Нет, ничем не выдал он себя — ни сентиментальностью, ни умилением по отношению к той, что была когда-то предметом его страсти. А существовала ли тогда страсть, и вообще характерно ли было подобное чувство для него, человека холодного рассудка?
Как говорили в Париже, влечение к женщине у Наполеона вызывалось в большинстве случаев не физической чувственностью, а чувственностью скорее рассудочной. И часто случалось так, что, когда женщина находилась рядом, прихоть его исчезала. Чаше всего его голова, в которой только и могло возникнуть влечение и желание близости, оказывалась в этот момент целиком занятой делами, и все, что отвлекало от работы мысли, раздражало и сердило его.
Однажды в театре, когда он смотрел на сцену, ему вдруг показалось, что одна из танцовщиц произвела на него впечатление. Он велел привезти ее к себе. После театра он, однако, засел за письменный стол и погрузился в ворох неотложных бумаг. Камердинер Констан уже не однажды появлялся в дверях, осторожно покашливая, подавая сигнал императору о том, что актриса ждет, она уже приготовилась. Наконец император оторвался от дел, взглянул на верного слугу и спросил, в чем дело. Тот ответил, что приглашенная уже в постели.
— Пусть одевается и уходит! — резко бросил император и вновь окунулся в работу. — У меня много дел.
Впрочем, мы уже касались этой деликатной темы, когда говорили о любви Наполеона к Валевской.

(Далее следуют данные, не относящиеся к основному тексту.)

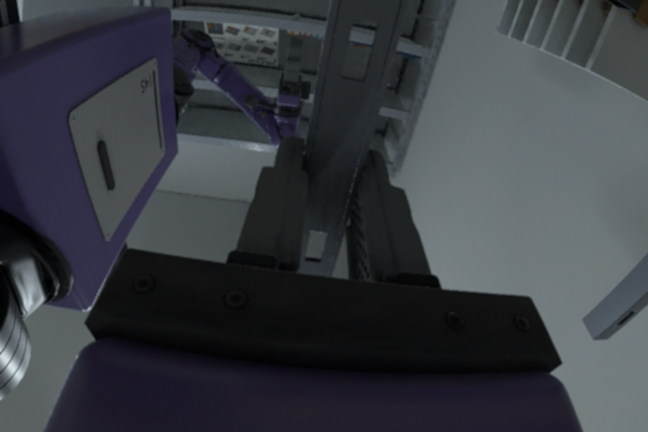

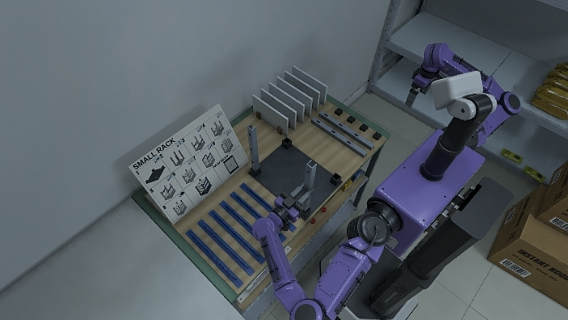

Здесь же речь о самой, может быть, первой женщине, которая могла бы стать его женой, когда он был еще никакой не император, а всего-навсего молодой провинциальный генерал. Окажись в свое время Дезире Клари рядом с ним в Париже, согрей его одинокую душу, они бы, вероятнее всего, стали бы мужем и женой. Но вышло, как мы знаем, по-другому. И то, что она, Дезире, в глубине души называла любовью и хранила где-то глубоко в душе, для него давно перестало существовать, поскольку потеряло смысл. И ныне та, которую он когда-то называл своей Евгенией, стала для него маленьким мостиком, через который его мысль могла быть переброшена к тому, кого он хотел заставить служить собственной воле, своим требованиям и расчетам.
— Я предсказывал наследному принцу все неприятности, которые он встретит и которые ему предстоят в будущем, если он не окажется тверд и решителен, — вновь вернулся к разговору Наполеон. — Мне сообщают, в том числе и Алькье, что закрыть все порты мешают шведские законы.